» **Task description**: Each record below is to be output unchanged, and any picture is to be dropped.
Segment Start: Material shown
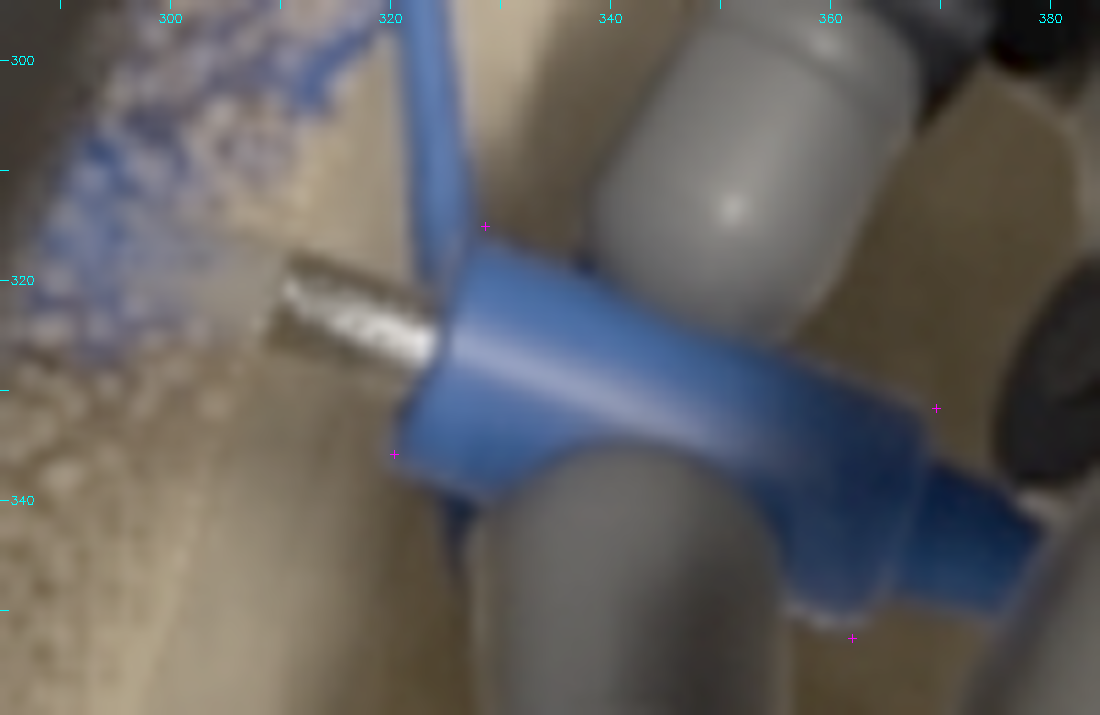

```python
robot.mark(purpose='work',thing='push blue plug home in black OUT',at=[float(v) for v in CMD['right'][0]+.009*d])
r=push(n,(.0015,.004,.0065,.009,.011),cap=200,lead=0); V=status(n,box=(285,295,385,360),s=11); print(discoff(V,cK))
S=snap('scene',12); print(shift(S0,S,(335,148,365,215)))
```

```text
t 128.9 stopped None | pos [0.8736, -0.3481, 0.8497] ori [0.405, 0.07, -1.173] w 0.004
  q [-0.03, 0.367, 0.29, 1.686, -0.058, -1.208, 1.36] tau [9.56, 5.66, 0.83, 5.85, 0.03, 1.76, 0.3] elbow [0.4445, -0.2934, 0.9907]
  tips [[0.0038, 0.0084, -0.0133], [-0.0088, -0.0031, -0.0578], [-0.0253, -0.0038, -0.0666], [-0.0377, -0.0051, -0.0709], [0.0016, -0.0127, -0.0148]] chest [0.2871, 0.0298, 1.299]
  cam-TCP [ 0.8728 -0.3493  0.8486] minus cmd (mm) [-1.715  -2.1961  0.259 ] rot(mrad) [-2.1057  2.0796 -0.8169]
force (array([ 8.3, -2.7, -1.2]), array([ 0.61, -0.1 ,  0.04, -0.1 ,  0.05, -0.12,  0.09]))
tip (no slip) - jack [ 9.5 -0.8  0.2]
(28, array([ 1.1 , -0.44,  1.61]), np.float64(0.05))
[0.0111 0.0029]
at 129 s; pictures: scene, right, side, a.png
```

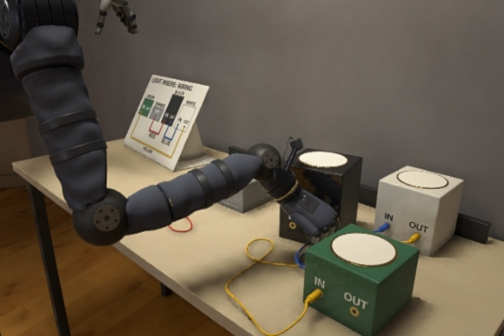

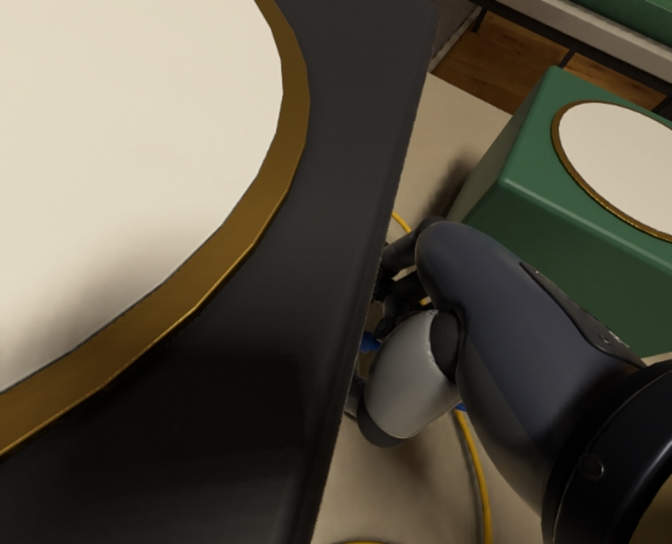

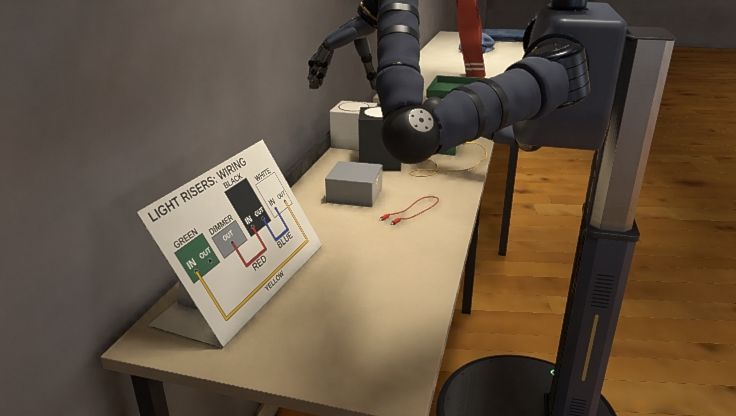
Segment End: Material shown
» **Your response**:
```python
robot.mark(purpose='work',thing='push blue plug home in black OUT',at=[float(v) for v in CMD['right'][0]+.009*d])
r=push(n,(.0015,.004,.0065,.009,.011),cap=200,lead=0); V=status(n,box=(285,295,385,360),s=11); print(discoff(V,cK))
S=snap('scene',12); print(shift(S0,S,(335,148,365,215)))
```

```text
t 128.9 stopped None | pos [0.8736, -0.3481, 0.8497] ori [0.405, 0.07, -1.173] w 0.004
  q [-0.03, 0.367, 0.29, 1.686, -0.058, -1.208, 1.36] tau [9.56, 5.66, 0.83, 5.85, 0.03, 1.76, 0.3] elbow [0.4445, -0.2934, 0.9907]
  tips [[0.0038, 0.0084, -0.0133], [-0.0088, -0.0031, -0.0578], [-0.0253, -0.0038, -0.0666], [-0.0377, -0.0051, -0.0709], [0.0016, -0.0127, -0.0148]] chest [0.2871, 0.0298, 1.299]
  cam-TCP [ 0.8728 -0.3493  0.8486] minus cmd (mm) [-1.715  -2.1961  0.259 ] rot(mrad) [-2.1057  2.0796 -0.8169]
force (array([ 8.3, -2.7, -1.2]), array([ 0.61, -0.1 ,  0.04, -0.1 ,  0.05, -0.12,  0.09]))
tip (no slip) - jack [ 9.5 -0.8  0.2]
(28, array([ 1.1 , -0.44,  1.61]), np.float64(0.05))
[0.0111 0.0029]
at 129 s; pictures: scene, right, side, a.png
```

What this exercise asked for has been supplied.